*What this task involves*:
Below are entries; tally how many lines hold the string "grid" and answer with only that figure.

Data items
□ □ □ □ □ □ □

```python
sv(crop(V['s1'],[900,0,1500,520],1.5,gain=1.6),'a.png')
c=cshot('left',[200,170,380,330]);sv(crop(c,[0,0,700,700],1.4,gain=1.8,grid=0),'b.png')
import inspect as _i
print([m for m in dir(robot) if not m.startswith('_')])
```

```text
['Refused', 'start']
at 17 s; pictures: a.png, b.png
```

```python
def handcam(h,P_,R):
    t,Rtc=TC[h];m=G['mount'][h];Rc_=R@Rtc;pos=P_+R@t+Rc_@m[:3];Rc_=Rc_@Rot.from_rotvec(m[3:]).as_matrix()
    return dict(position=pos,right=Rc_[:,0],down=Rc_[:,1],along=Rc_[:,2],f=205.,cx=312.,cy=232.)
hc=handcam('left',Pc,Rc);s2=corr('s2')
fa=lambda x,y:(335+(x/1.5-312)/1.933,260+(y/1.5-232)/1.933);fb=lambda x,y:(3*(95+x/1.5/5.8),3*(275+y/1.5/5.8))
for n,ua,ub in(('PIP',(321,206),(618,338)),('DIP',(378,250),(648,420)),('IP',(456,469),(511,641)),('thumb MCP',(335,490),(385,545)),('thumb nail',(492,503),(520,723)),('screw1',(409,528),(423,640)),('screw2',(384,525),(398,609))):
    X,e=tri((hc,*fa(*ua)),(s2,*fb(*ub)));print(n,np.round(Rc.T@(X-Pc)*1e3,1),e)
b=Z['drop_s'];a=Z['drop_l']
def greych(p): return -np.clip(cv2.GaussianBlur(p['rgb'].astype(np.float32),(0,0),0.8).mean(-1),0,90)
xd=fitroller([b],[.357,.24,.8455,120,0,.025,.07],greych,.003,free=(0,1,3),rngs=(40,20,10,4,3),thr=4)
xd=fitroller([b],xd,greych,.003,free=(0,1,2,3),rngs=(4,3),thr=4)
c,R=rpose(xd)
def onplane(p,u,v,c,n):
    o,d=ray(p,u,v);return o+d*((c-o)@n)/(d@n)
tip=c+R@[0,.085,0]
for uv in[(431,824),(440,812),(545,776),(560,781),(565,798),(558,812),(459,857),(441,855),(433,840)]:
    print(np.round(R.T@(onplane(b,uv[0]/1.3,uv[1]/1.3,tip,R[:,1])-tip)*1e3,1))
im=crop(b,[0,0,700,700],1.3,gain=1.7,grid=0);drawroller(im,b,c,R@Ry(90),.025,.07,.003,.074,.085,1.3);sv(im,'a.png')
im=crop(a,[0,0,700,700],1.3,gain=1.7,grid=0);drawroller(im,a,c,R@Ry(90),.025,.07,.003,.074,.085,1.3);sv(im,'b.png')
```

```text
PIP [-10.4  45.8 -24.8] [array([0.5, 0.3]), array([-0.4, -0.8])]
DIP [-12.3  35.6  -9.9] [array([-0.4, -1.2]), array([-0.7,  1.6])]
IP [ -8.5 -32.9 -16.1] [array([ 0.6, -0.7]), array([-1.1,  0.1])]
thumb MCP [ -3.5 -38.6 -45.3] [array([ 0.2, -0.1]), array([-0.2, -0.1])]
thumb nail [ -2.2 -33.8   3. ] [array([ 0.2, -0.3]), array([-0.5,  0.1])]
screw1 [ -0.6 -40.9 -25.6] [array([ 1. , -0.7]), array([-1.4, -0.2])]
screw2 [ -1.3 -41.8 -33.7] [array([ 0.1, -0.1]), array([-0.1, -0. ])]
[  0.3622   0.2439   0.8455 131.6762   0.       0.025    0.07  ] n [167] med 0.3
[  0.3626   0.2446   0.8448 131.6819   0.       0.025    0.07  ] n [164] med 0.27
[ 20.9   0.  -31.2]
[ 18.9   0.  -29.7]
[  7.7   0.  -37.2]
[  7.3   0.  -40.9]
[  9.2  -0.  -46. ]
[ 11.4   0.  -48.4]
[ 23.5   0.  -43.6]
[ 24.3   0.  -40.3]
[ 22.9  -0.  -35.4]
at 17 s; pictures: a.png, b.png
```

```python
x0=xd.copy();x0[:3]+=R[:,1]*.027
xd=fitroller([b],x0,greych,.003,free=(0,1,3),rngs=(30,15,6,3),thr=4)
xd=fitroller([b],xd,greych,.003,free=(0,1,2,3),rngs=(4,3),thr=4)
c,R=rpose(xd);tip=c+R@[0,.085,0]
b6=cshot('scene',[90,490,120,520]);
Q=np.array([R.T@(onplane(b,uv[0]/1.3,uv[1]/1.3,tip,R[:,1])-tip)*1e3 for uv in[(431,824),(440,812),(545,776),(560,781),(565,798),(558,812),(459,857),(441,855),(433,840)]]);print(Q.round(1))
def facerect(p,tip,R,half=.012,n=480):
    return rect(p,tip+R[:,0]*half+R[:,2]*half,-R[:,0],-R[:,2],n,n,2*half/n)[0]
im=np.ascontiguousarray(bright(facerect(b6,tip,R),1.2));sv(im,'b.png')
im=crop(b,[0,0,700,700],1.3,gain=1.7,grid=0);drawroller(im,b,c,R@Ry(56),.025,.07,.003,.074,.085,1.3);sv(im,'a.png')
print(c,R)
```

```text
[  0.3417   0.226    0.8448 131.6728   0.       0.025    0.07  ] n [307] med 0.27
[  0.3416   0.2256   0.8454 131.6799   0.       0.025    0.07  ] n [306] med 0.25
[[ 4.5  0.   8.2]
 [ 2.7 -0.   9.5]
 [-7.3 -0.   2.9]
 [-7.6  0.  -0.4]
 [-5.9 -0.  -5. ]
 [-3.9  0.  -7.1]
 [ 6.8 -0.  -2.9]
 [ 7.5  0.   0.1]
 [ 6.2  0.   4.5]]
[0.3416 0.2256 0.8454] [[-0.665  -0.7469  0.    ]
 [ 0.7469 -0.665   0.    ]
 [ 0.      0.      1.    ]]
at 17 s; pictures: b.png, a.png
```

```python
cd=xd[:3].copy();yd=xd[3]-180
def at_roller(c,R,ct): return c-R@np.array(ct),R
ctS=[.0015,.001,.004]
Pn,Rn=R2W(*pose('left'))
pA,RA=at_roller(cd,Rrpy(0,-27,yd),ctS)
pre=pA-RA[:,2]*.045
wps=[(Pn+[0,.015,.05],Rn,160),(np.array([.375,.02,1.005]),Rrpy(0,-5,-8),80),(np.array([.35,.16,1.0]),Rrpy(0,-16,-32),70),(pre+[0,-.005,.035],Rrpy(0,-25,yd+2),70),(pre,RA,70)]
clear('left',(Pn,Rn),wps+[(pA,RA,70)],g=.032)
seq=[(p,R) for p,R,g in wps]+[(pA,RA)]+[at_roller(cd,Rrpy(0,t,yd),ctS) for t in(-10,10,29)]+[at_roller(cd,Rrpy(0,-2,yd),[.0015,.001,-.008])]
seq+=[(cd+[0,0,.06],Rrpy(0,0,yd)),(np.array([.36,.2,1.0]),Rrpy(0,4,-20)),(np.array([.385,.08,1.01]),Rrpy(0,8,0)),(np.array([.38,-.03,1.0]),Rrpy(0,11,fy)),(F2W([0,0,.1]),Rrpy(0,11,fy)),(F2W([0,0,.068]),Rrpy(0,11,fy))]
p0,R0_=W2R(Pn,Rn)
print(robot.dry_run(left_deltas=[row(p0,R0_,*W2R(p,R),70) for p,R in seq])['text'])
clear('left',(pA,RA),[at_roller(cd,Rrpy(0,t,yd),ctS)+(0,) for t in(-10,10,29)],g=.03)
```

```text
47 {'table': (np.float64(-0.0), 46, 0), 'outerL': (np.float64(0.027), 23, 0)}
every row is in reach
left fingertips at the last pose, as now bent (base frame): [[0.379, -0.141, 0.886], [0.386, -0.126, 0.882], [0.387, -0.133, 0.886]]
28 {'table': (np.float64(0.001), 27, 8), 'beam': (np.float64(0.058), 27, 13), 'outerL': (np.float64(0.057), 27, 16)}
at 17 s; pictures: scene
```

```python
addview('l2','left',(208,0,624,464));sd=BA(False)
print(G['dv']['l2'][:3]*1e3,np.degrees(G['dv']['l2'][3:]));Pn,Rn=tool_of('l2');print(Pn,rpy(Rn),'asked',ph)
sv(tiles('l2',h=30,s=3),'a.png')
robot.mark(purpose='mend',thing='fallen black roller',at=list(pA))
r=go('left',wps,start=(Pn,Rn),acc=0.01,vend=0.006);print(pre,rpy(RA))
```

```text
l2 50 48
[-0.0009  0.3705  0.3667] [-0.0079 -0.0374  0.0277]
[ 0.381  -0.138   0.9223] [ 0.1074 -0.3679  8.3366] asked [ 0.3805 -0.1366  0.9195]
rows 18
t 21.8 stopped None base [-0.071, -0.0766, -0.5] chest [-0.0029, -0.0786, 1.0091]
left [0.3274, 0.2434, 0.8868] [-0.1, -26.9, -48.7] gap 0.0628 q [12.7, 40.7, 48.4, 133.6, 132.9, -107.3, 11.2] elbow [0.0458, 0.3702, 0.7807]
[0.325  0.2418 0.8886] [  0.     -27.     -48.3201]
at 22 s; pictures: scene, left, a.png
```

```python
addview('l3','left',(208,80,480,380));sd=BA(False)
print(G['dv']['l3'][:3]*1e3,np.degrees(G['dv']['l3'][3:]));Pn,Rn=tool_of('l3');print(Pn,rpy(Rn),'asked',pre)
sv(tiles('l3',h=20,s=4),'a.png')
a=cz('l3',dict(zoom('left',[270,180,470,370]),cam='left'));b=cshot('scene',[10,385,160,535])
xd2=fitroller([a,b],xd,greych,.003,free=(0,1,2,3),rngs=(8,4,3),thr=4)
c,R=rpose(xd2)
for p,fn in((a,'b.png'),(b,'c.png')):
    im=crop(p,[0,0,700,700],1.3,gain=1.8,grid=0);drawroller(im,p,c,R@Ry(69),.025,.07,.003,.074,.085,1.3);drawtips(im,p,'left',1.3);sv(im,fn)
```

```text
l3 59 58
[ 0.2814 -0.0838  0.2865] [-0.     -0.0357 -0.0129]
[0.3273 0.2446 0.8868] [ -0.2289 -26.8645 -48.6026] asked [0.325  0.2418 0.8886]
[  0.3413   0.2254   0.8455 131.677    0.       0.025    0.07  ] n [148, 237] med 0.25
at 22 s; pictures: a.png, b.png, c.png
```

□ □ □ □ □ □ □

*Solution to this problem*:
5